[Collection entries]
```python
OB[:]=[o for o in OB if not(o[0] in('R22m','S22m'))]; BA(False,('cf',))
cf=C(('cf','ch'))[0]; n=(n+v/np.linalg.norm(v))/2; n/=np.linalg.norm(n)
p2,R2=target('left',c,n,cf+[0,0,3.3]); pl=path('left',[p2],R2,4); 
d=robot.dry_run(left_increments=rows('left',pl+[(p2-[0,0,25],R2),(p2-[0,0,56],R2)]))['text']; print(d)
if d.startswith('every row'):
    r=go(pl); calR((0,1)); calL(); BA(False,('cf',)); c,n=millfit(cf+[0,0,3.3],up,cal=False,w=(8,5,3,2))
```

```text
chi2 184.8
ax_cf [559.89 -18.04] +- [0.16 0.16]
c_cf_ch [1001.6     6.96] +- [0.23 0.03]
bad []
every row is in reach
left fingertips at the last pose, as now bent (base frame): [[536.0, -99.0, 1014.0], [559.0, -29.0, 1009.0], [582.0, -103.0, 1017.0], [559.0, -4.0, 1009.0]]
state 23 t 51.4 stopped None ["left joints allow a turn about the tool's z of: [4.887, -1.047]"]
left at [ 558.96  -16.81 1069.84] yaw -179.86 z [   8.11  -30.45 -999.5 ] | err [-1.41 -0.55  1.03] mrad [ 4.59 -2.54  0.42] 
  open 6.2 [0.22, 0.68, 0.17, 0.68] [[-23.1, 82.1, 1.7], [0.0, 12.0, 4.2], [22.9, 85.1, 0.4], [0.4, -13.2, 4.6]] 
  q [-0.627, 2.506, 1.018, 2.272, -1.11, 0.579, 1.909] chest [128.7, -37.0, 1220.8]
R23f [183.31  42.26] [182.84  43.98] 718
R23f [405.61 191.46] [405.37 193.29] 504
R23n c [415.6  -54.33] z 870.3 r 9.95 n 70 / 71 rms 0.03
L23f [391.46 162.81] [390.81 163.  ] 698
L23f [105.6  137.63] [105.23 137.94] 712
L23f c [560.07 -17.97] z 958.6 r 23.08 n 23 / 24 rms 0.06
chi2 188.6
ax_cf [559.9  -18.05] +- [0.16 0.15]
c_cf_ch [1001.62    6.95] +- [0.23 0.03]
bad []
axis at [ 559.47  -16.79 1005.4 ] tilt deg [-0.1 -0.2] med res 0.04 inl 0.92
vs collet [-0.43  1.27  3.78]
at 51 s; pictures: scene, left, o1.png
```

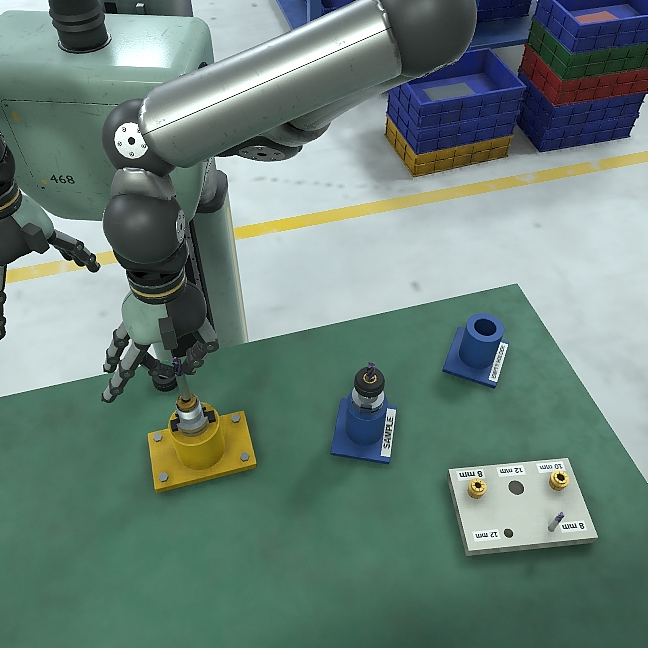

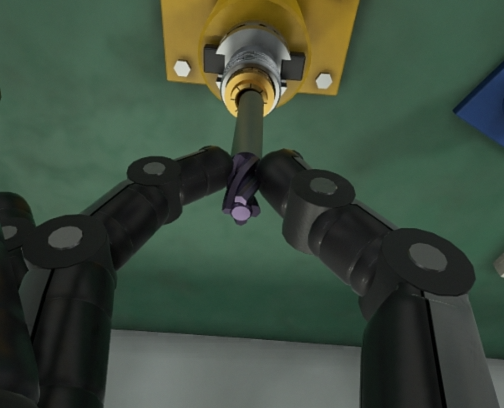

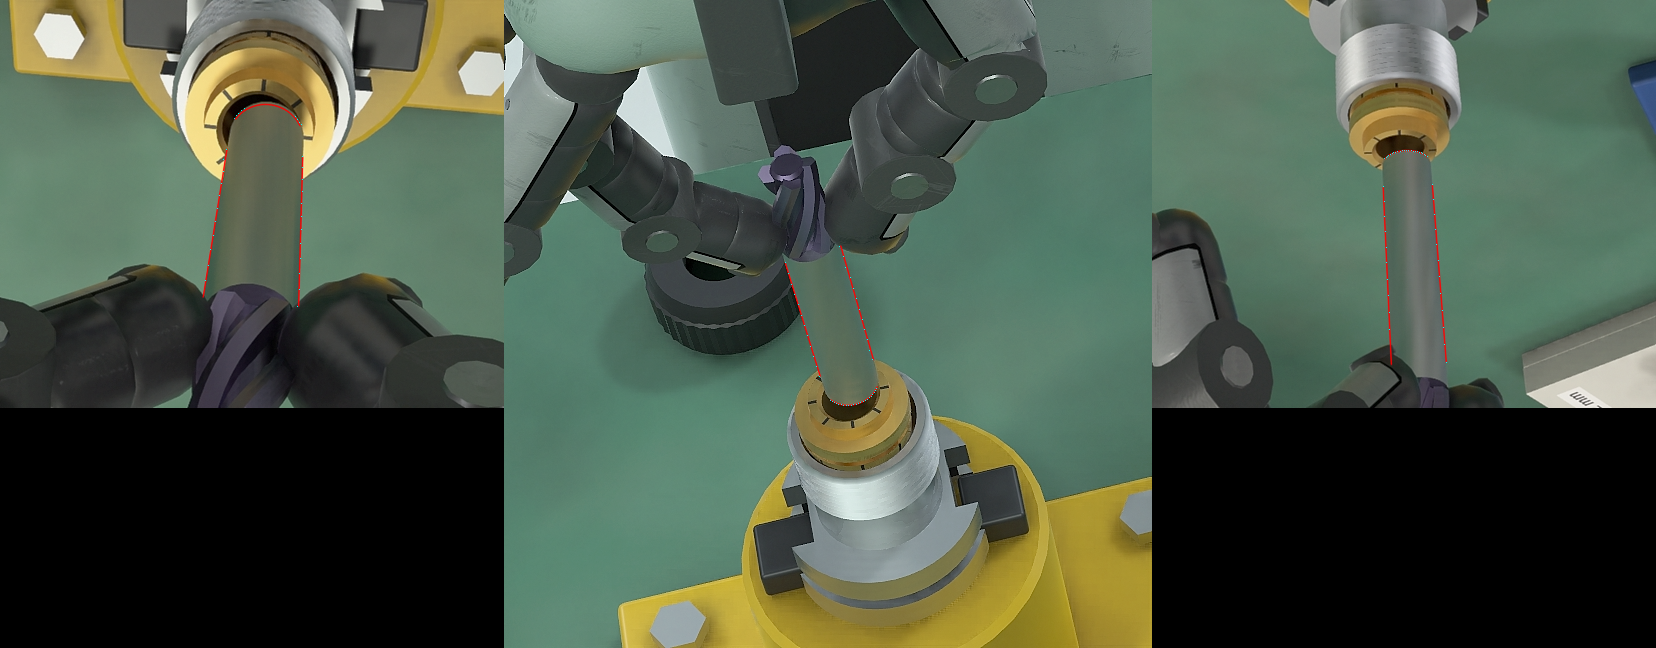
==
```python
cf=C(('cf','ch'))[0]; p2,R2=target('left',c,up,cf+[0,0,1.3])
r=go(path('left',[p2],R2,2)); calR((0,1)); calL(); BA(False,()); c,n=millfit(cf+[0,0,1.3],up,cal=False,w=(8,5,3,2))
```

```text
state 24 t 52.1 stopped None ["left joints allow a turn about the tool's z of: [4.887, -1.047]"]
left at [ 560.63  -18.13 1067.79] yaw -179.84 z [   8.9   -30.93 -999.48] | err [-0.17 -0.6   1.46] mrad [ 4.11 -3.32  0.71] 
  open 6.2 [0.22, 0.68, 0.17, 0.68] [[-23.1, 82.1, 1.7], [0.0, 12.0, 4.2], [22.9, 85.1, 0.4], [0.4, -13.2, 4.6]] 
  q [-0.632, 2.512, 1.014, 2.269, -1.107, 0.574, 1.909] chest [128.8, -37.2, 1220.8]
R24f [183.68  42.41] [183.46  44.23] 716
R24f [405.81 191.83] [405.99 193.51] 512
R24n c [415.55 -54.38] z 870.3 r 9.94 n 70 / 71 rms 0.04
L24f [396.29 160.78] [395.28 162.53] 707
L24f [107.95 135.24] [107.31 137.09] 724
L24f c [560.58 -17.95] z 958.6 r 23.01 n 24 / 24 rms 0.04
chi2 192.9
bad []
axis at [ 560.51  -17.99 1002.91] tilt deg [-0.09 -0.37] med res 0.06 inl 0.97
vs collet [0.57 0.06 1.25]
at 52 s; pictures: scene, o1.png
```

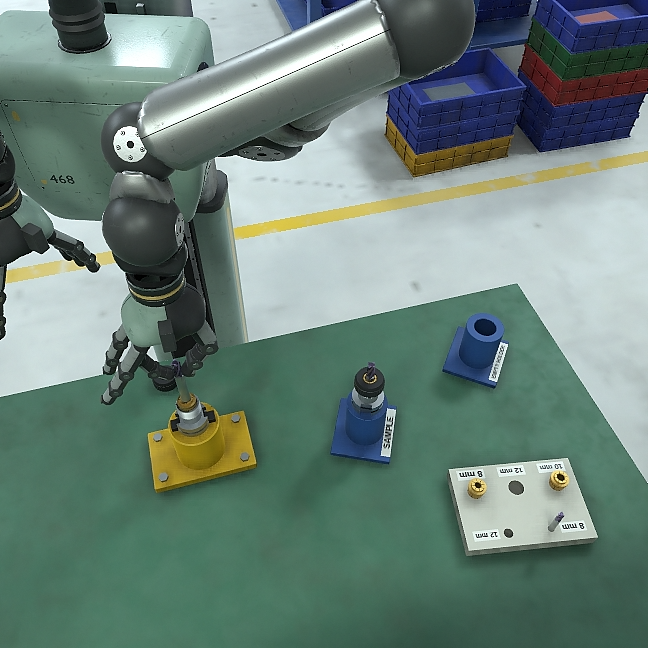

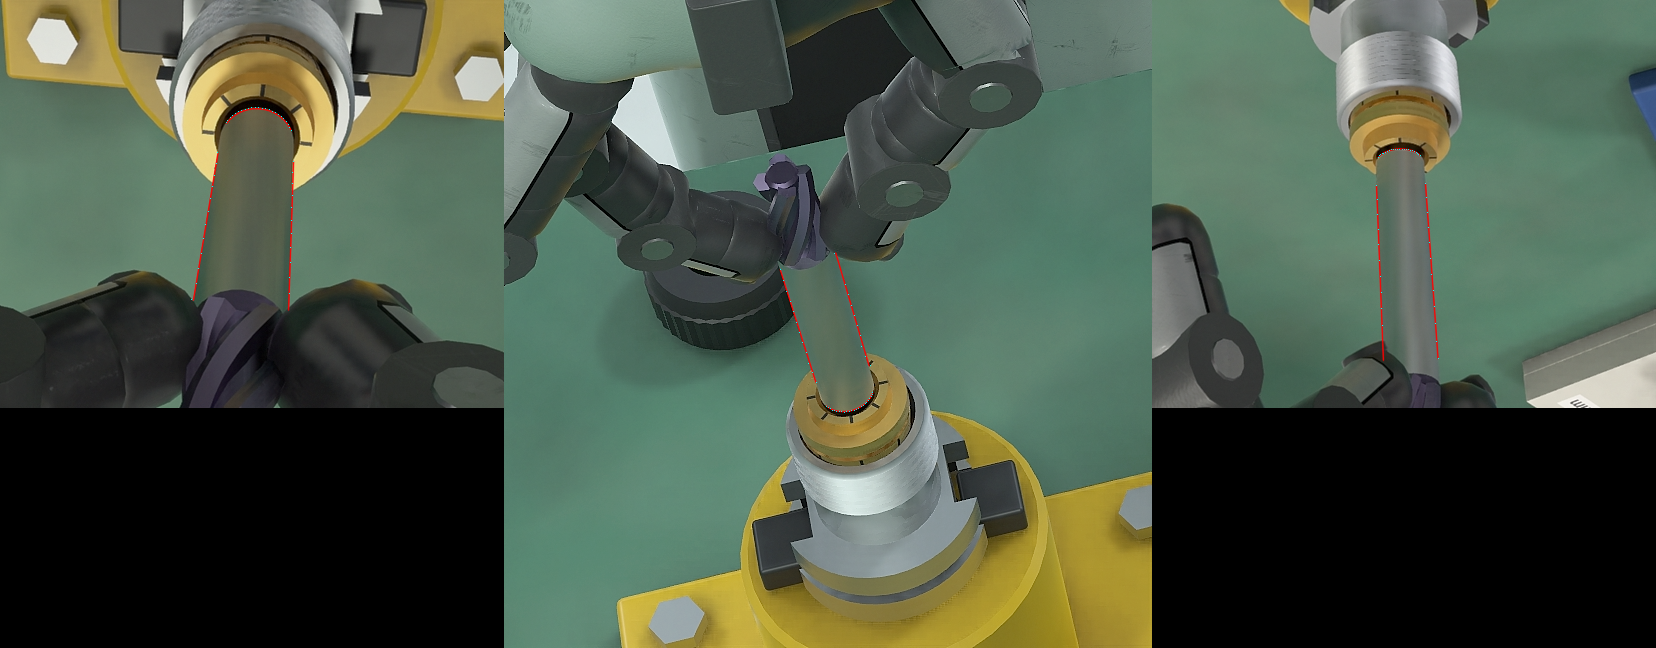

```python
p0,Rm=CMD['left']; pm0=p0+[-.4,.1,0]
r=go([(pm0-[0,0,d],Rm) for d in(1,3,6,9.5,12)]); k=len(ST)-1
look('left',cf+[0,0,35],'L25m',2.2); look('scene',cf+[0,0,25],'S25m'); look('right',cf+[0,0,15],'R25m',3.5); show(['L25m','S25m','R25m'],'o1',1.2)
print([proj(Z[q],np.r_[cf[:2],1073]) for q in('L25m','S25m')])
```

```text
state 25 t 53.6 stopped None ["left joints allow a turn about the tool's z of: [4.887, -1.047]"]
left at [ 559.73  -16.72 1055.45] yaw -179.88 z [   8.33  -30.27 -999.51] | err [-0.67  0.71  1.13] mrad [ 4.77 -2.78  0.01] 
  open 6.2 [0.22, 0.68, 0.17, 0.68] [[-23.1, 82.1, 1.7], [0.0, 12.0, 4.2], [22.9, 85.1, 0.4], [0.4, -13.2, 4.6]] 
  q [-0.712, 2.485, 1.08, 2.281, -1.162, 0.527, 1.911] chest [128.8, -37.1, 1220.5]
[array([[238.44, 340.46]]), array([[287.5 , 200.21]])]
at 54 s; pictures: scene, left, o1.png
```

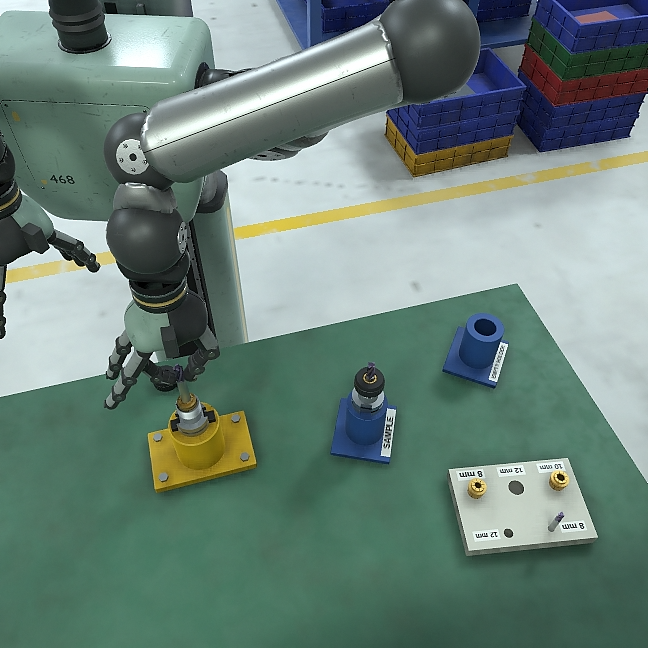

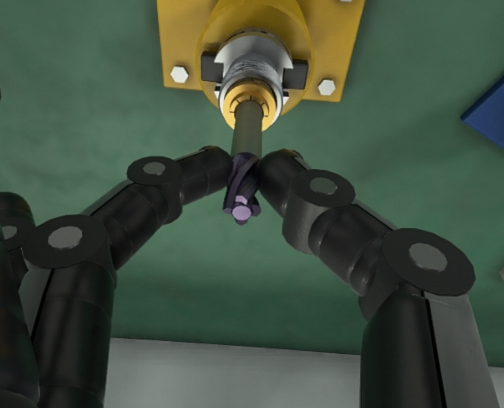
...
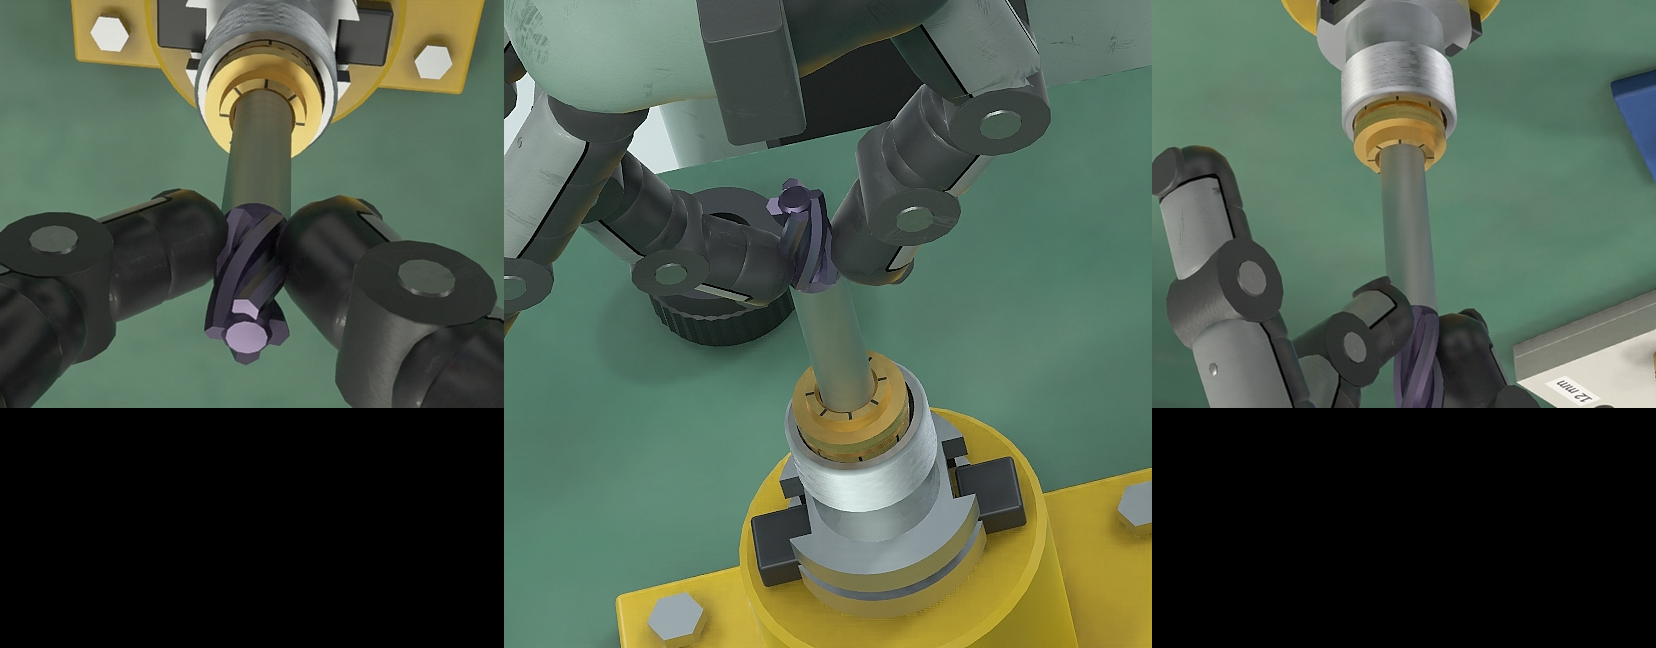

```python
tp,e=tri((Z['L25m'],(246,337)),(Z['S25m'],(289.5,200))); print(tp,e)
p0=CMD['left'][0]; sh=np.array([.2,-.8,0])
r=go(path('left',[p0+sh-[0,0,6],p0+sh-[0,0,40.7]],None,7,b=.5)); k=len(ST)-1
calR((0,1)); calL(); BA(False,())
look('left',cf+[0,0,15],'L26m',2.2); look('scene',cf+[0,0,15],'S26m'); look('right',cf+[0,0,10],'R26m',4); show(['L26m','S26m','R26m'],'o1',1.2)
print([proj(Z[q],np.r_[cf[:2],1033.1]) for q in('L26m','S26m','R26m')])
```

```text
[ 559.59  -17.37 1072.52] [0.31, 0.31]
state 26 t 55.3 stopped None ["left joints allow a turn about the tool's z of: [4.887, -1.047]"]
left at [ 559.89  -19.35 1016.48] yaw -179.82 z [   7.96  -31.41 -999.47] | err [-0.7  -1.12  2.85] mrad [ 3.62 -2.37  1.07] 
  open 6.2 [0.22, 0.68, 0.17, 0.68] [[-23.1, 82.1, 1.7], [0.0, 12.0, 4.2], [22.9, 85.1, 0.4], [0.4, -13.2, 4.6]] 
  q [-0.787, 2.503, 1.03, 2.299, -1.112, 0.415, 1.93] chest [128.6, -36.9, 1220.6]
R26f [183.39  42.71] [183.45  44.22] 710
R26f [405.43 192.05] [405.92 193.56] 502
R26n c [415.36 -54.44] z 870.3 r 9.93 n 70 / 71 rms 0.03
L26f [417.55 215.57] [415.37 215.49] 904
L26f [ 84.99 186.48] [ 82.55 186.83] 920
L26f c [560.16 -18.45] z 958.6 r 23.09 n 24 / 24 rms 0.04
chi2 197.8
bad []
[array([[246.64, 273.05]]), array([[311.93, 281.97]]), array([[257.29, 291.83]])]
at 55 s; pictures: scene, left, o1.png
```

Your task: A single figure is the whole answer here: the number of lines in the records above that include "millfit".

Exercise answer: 2